Comme si lire sur papier ne vous empêchait pas d’être distrait par la jolie fille qui passe devant vous ou même, plus banalement hélas, par l’inopportune mouche qui s’évertue à vous taquiner ! On objectera que si en plus on reçoit des notifications en permanence (vous avez reçu un mail vous avertissant d’une promotion imminente sur des chaussures), on n’est pas prêt de finir Schopenhauer !

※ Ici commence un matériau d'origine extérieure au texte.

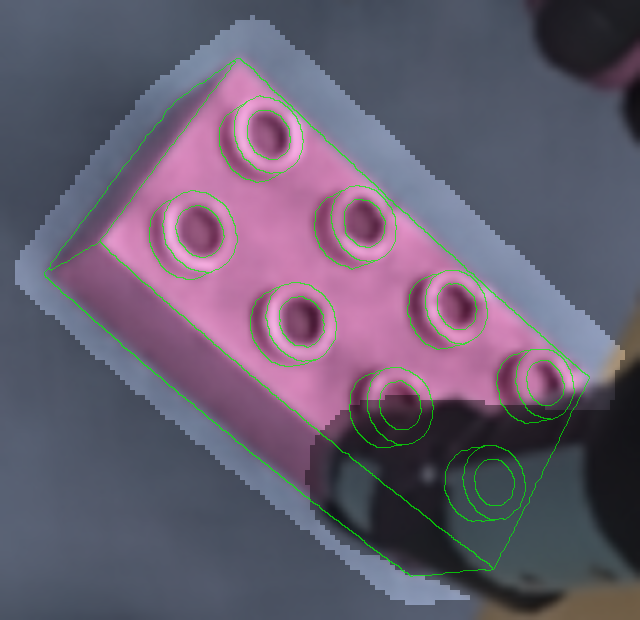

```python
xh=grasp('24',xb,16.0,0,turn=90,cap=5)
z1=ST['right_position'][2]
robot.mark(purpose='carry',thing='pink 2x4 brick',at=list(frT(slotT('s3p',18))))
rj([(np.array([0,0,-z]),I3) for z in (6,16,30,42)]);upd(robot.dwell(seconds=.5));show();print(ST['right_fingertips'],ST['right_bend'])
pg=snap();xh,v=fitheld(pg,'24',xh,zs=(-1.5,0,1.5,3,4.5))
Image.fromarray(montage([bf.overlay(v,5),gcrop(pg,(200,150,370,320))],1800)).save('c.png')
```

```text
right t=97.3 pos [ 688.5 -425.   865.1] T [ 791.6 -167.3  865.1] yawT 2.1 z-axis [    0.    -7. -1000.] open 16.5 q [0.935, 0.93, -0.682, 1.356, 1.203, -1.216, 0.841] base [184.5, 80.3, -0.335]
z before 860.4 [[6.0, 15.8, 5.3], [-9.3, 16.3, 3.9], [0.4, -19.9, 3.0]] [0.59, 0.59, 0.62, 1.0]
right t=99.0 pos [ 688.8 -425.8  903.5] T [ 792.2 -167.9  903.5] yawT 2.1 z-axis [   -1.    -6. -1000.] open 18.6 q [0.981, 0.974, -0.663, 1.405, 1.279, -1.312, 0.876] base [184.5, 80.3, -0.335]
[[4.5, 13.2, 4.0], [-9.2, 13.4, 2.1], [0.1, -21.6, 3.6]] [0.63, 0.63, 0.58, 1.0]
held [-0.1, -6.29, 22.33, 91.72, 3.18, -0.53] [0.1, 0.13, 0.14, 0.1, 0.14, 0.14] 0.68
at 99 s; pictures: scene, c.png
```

Rappelons que l’on peut désactiver tout ou partie des notifications et qu’Apple a peaufiné son mode Ne pas déranger rebaptisé en Mode concentration lequel peut être customisé selon ses besoins. J’ai ainsi un mode lecture qui se déclenche automatiquement quand je lis. Plus aucune notification ne me parvient, plus aucun badge n’apparaît sur les icônes des applications. Certains écrans n’apparaissent plus et n’affichent donc plus certaines applications.
Avant de terminer ce troisième article, je voudrais mentionner une autre forme de distractions pour laquelle mon iPad m’a apporté une solution inattendue.
Dark Noise
J’aime lire un peu partout. J’aime lire dans le métro. J’aime lire dans la salle d’attente du médecin. J’aime lire dans des cafés. Malheureusement, on se trouve toujours à côté d’une personne hurlant sa conversation au téléphone ou d’une autre qui est parvenue à économiser 1200 euros pour acheter un iPhone 15 Pro Max mais pas 10 pour acheter des écouteurs. Ou alors dans le café il y a le dernier morceau nullissime de musique diffusé par des individus qui vouent une haine implacable au silence.
Ne pouvant et ne voulant pas vivre une vie de moine, étant donc obligé de renoncer aux joies de la vie monacale pour goûter aux plaisirs de la lecture, il me fallait soit renoncer à lire dans les lieux publics, soit trouver une solution en sachant que (souvenez-vous de la mouche susmentionnée) la moindre chose me perturbe.
C’est là que j’ai découvert l’application Dark Noise. J’ai tout d’abord pensé à une blague. En gros, des personnes l’utilisent pour se détendre ou s’endormir. Au choix, on peut écouter une berceuse ou une tondeuse à gazon. Mais on peut aussi écouter et combiner toutes sortes de bruits. J’ai par exemple un mix de pluie qui tombe, d’éclairs que l’on perçoit au loin et du ressac de la mer (« Homme libre… »). On me l’aurait conseillé que j’aurais ri au nez de l’impertinent, mais il se trouve que ça marche. C’est un bruit suffisamment discret pour occulter les nuisances sonores et pas assez « signifiant » pour me distraire (je ne peux pas écouter de la musique pour travailler par exemple). Joints à l’annulation de bruit de mes écouteurs, je jouis d’une quiétude quasi totale tant pour travailler que pour lire.
Parfois, alors que je descends de la rame de métro, je prends subrepticement conscience que j’ai gardé mes écouteurs qui me bercent au doux bruit de la marée, et que j’évolue dans une bulle où persiste le souvenir des dernières lignes que j’ai lues.
Voilà ! Nous sommes arrivés au terme de cet article. Dans le suivant, nous parlerons des nombreuses applications de lecture qui occupent l’écran d’accueil de cet iPad mini.